安藤 すごく緊張していたんですけれど、徐々にそれもなくなってきていますね。(ここまでのキャリアを振り返っても)当時J3のFC今治からJ2の大分トリニータ、J1の福岡とカテゴリーを一つずつ上げてきたので、精神面でもレベルアップできているのかなと思います。
――ドルトムントの攻撃陣など世界トップクラスの選手と対峙して「通用する」と感じた部分はありますか?
安藤 ブレッシン監督はアビスパのサッカーに似ていて、守備で相手に強く当たっていくスタイルを好みます。ただ、ブンデスのほうがよりマンツーマンで潰しに行く場面が多く、1対1の局面が多いんです。そこで繰り広げられる“バトル”の重要性は強く実感しました。
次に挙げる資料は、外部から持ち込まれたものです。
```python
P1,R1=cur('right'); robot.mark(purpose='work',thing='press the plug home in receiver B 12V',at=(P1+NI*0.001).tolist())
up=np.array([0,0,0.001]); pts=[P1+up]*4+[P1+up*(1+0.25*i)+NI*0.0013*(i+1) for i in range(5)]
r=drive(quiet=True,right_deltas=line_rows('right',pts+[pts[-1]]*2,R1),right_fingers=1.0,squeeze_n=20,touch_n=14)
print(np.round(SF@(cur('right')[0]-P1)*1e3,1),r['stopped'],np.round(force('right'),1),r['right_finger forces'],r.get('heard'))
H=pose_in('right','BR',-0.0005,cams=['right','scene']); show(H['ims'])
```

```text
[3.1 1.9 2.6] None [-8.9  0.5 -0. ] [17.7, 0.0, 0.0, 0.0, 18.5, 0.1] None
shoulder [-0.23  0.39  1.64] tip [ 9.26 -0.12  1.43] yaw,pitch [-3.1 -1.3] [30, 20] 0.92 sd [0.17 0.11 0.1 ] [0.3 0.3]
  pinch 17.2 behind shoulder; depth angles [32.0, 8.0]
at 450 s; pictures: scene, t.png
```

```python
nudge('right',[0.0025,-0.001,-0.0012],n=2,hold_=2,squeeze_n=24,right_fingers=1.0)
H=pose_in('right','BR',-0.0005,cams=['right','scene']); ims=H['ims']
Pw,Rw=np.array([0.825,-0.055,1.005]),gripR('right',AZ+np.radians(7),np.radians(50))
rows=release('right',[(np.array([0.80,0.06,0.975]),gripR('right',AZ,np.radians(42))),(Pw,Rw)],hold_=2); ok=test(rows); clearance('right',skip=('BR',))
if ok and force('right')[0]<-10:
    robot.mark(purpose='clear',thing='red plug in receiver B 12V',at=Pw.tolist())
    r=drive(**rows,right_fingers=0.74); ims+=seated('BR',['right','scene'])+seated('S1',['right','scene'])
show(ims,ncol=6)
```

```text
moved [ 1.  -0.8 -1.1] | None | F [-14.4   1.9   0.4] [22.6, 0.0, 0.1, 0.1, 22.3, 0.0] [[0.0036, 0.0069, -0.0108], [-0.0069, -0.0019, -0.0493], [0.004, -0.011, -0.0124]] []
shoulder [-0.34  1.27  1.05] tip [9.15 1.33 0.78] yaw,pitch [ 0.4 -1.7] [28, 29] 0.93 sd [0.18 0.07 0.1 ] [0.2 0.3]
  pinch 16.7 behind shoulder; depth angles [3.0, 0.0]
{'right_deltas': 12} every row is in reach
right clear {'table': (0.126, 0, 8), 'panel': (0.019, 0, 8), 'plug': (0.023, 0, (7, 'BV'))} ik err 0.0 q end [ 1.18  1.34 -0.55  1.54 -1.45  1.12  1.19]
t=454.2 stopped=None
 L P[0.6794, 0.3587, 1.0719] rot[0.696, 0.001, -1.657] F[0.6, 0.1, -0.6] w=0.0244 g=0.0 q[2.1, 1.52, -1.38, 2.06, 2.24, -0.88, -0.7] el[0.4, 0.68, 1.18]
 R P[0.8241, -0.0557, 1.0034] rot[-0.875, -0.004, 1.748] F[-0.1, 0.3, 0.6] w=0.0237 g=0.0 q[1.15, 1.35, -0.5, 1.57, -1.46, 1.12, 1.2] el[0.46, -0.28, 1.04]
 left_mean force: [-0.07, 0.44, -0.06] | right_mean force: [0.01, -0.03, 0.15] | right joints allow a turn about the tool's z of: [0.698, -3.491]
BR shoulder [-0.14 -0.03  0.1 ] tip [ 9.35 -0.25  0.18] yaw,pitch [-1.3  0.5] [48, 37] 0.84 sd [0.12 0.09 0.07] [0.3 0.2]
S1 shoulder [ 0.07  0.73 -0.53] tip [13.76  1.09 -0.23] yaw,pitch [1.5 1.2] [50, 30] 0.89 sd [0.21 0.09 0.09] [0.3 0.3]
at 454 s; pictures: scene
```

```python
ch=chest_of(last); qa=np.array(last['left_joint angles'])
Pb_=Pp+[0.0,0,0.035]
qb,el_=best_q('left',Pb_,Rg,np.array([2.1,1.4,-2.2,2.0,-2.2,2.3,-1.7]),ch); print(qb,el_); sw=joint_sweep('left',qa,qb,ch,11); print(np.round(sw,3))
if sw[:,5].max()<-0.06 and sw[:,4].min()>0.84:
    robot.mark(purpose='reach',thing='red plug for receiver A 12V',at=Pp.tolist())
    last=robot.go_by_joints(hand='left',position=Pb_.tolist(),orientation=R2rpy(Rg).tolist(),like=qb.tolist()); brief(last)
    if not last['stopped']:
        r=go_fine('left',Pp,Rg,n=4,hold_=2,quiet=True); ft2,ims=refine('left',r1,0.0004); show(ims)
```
――Jリーグで培ってきたフィジカルや間合いは通用する?
安藤 やはりレベルが一段上がるので、まだ探り探りの状態です。潰しに行った際も相手のテクニックが高いので、簡単には奪えないですよね。J1なら相手がミスをしてくれたり、潰しやすかったりする場面でも、ブンデスの選手はサイズとフィジカルがあるので、より“予測”が大事になると感じています。
――「予測」は経験を積めば慣れてくるものでしょうか。
安藤 そうですね。ポジショニングや相手FWとの間合いとか、実戦を重ねることで感覚をつかんでいけると思っています。展開のスピードもJ1より速くて、ゆっくりする時間がない。ただ、これはどのカテゴリーに上がった時も感じてきたことなので、相手をリスペクトしすぎずに、これまで培ってきた適応力を武器にフォーカスしていきたいです。